Rather than hewing to a tight editorial voice, New York-based quarterly CLOG selects a singular subject for each issue and promises to unpack it “from multiple viewpoints and through a variety of means.” The most recent issue takes on the architectural typologies of the modern data center – both studying the physical reality of information infrastructure and imagining new figurations that might better reflect our digital age.
An overwhelming proliferation of short essays—44 features total in the slim, 127 page volume, each only a few pages in length—function as historical background, case study, research exercise, conjecture and pure architectural folly. All, however, are predicated on the existence of a unique spatio-temporal relationship in our contemporary society between architectural form and digital technology. As quoted early in the issue, Mies van der Rohe claimed in a 1950 address to IIT “wherever technology reaches its real fulfillment, it transcends into architecture…it is the crystallization of its inner structure, the slow unfolding of its final form.”

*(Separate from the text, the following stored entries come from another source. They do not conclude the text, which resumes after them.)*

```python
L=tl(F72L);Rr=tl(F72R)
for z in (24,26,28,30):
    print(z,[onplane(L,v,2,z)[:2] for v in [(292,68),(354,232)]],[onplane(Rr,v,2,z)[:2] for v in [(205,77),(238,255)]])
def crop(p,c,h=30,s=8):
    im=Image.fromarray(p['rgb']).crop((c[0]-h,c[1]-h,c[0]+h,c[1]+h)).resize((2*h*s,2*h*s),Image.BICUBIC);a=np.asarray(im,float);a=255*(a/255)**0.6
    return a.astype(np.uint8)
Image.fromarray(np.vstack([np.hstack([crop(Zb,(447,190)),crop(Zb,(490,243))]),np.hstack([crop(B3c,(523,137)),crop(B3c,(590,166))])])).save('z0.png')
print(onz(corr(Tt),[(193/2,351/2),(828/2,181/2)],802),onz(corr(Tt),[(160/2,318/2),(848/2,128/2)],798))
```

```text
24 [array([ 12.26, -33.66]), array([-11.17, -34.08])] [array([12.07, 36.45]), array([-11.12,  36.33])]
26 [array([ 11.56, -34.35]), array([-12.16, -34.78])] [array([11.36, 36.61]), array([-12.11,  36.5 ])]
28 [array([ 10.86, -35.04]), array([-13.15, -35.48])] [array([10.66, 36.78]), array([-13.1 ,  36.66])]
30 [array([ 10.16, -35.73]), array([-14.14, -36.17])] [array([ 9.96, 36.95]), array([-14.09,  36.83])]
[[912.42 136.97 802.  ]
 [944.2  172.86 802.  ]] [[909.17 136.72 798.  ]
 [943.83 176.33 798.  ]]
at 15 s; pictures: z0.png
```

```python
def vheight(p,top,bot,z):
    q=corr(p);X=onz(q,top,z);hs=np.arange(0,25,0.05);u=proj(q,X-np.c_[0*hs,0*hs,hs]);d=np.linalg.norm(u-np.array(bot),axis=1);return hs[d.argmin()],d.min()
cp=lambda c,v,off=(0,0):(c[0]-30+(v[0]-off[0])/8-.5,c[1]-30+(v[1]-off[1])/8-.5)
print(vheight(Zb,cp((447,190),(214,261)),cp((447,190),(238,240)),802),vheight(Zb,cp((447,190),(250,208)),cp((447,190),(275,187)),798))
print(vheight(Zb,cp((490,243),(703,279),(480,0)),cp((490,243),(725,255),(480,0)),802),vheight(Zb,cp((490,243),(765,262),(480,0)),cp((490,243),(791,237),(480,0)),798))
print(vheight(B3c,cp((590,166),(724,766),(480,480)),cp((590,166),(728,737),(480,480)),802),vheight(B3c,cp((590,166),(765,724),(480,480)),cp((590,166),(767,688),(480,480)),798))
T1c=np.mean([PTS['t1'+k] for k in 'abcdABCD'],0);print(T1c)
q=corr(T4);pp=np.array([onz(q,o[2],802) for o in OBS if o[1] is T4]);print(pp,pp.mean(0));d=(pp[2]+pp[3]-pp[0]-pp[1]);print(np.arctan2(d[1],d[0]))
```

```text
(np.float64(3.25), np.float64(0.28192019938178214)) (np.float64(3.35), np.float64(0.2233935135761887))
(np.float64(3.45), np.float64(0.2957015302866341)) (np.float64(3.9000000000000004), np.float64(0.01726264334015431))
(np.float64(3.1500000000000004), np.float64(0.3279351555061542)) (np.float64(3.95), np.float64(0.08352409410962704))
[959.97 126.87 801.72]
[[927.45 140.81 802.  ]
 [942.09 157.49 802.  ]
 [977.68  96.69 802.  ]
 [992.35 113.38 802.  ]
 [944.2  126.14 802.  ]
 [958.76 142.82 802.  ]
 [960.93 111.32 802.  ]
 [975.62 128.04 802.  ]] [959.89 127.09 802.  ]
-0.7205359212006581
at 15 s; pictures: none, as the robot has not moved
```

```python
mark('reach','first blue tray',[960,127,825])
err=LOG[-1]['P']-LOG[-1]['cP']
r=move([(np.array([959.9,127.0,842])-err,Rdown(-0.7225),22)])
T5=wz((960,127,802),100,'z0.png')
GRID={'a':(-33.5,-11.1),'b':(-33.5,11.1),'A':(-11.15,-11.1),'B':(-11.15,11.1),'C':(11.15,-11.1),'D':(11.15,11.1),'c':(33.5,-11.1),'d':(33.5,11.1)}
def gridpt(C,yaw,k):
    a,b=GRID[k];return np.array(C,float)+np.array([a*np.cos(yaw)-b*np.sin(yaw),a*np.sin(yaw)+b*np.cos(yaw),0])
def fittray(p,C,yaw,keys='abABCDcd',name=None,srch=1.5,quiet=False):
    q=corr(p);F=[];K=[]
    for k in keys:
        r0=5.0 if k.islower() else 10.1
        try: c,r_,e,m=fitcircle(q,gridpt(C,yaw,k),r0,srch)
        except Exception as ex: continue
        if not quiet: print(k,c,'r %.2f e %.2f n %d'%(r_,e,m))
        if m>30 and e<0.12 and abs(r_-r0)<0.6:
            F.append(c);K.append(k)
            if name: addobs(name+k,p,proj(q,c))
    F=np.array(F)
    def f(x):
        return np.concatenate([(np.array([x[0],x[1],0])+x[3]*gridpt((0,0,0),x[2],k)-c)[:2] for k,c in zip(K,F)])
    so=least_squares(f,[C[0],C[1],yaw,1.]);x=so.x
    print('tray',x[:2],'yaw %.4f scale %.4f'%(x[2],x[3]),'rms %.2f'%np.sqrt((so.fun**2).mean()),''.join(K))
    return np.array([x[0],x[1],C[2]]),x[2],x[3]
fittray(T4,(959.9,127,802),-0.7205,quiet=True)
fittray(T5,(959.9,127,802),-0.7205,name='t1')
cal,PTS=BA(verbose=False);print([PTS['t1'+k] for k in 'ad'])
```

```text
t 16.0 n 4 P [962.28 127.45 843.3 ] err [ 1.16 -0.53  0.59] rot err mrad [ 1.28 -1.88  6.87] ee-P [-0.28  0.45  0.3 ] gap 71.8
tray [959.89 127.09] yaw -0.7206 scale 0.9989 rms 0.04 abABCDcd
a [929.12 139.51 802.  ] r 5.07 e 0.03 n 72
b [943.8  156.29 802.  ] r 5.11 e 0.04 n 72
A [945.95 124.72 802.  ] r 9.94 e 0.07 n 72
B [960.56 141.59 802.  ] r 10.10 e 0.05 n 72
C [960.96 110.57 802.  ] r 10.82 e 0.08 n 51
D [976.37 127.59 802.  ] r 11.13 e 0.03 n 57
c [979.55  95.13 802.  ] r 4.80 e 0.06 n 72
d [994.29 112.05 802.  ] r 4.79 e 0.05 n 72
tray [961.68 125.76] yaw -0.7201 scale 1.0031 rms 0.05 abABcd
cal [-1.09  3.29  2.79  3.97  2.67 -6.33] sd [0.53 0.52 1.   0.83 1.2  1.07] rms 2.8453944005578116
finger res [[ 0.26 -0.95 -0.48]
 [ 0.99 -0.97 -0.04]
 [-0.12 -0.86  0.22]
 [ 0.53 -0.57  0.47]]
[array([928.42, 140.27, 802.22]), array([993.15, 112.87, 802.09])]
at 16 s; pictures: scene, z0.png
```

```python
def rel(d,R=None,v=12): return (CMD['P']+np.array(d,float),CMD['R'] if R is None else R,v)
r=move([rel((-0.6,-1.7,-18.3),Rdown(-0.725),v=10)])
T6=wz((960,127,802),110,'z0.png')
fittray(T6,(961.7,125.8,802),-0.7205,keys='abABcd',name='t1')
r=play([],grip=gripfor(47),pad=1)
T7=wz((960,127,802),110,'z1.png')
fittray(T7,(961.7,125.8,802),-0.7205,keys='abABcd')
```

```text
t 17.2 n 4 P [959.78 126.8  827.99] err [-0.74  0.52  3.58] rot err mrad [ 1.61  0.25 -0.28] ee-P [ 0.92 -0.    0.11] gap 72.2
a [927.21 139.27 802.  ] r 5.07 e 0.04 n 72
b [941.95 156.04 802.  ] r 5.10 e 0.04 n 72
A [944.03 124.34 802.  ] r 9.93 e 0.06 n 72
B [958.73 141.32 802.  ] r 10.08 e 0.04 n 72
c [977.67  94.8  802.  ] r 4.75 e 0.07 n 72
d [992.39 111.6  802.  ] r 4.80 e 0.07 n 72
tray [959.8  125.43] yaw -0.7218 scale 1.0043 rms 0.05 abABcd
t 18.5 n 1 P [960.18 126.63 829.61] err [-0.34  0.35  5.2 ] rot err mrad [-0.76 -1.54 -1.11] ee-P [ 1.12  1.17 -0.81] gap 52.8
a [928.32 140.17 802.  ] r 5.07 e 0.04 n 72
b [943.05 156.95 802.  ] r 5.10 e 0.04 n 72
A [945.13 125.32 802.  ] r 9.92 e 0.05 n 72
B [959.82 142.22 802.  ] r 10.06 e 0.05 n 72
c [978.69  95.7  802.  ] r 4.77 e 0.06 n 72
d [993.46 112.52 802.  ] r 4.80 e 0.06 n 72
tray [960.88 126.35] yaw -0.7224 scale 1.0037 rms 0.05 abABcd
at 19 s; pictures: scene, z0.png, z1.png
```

Positivism aside, this blurring between what constitutes a “building” versus what you might, depending on your level of technological sophistication, call “infrastructure,” “wires,” or just “ugly stuff,” has a long dialogical history. Modernism’s persistent obsession with the factory and Reyner Banham’s “A Home is Not a House” essay in Art in America (April 1965) both display a certain shared affection among architects for the utilitarian – are the windowless concrete monoliths that house our Instagram photos and most intimate Google queries a holdover from that industrio-fetishistic era? Or do they simply have no need to perform for us any longer? Luiz André Barroso and Urs Hölzle pull contemporary Warehouse Scale Computers (WSCs) into that same discourse, noting that “perhaps most importantly, WSC designers – software, hardware, mechanical, electrical, environmental, thermal and civil engineers – don’t erect a building and then populate it with computer gear but instead design one massive computer whose chassis just happens to look like a warehouse.”
These buildings, designed for use by non-humans, are having an increasingly hard time fitting into our human environment. They have squeezed out of our offices and urban centers to the margins – simultaneously actual spaces like Prineville, Oregon and retrofitted long line telephone equipment buildings and nominally heterotopic virtual places like our black boxed smart phones and the ubiquitous Cloud. Though the iterations and proposals included in Data Space seem still to take their cues from the science fiction of Cold War archetypes – think British country estates and underground lairs – the question of an aesthetics of data storage is an apt one. For both human and non-human use, the “real” materiality of the aforementioned objects seem to be constantly in flux.
As noted by Jonathan Liebenau, contemporary information theory takes its cues from Euclid, referring to data as a “dimensionless quantity.” The infinitesimal contained within four walls, alternately meant to obfuscate their purpose and attract consumer attention from the outside world, is a strange notion and a tall order placed before designers: to find a counterpoint between the data byte and “the human soul” – each one, writes Liebenau, “an entire world, each one an infinity.”